Aulus Persius Flaccus was born the day before the Nones of
December [4th Dec.] [952], in the consulship of
Fabius Persicus and L. Vitellius. He died on the eighth of the calends of
December [24th Nov.] [953] in the consulship of
Rubrius Marius and Asinius Gallus. Though born at Volterra, in Etruria, he
was a Roman knight, allied both by blood and marriage to persons of the
highest rank [954]. He ended his days at an estate he
had at the eighth milestone on the Appian Way. His father, Flaccus, who
died when he was barely six years old, left him under the care of
guardians, and his mother, Fulvia Silenna, who afterwards married Fusius,
a Roman knight, buried him also in a very few years. Persius Flaccus
pursued his studies at Volterra till he was twelve years old, and then
continued them at Rome, under Remmius Palaemon, the grammarian, and
Verginius Flaccus, the rhetorician. Arriving at the age of twenty-one, he
formed a friendship with Annaeus Cornutus [955],
which lasted through life; and from him he learned the rudiments of
philosophy. Among his earliest friends were Caesius Bassus
[956], and Calpurnius Statura; the latter of whom
died while Persius himself was yet in his youth. Servilius (539) Numanus
[957], he reverenced as a father. Through Cornutus he
was introduced to Annaeus, as well as to Lucan, who was of his own age,
and also a disciple of Cornutus. At that time Cornutus was a tragic
writer; he belonged to the sect of the Stoics, and left behind him some
philosophical works. Lucan was so delighted with the writings of Persius
Flaccus, that he could scarcely refrain from giving loud tokens of
applause while the author was reciting them, and declared that they had
the true spirit of poetry. It was late before Persius made the
acquaintance of Seneca, and then he was not much struck with his natural
endowments. At the house of Cornutus he enjoyed the society of two very
learned and excellent men, who were then zealously devoting themselves to
philosophical enquiries, namely, Claudius Agaternus, a physician from
Lacedaemon, and Petronius Aristocrates, of Magnesia, men whom he held in
the highest esteem, and with whom he vied in their studies, as they were
of his own age, being younger than Cornutus. During nearly the last ten
years of his life he was much beloved by Thraseas, so that he sometimes
travelled abroad in his company; and his cousin Arria was married to him.

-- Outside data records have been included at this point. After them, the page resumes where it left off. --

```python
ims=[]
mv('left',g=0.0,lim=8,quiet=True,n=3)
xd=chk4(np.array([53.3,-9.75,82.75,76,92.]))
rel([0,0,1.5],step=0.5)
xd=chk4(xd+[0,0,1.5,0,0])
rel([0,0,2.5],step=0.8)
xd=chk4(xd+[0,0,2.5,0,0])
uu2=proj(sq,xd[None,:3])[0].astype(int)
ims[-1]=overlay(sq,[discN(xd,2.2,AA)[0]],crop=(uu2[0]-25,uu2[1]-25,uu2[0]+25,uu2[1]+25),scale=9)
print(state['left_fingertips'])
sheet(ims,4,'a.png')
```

Persius was remarkable for gentle manners, for a modesty amounting to
bashfulness, a handsome form, and an attachment to his mother, sister, and
aunt, which was most exemplary. He was frugal and chaste. He left his
mother and sister twenty thousand sesterces, requesting his mother, in a
written codicil, to present to Cornutus, as some say, one hundred
sesterces, or as others, twenty pounds of wrought silver
[958], besides about seven hundred books, which, indeed, included his
whole library. Cornutus, however, would only take the books, and gave up
the legacy to the sisters, whom his brother had constituted his heirs.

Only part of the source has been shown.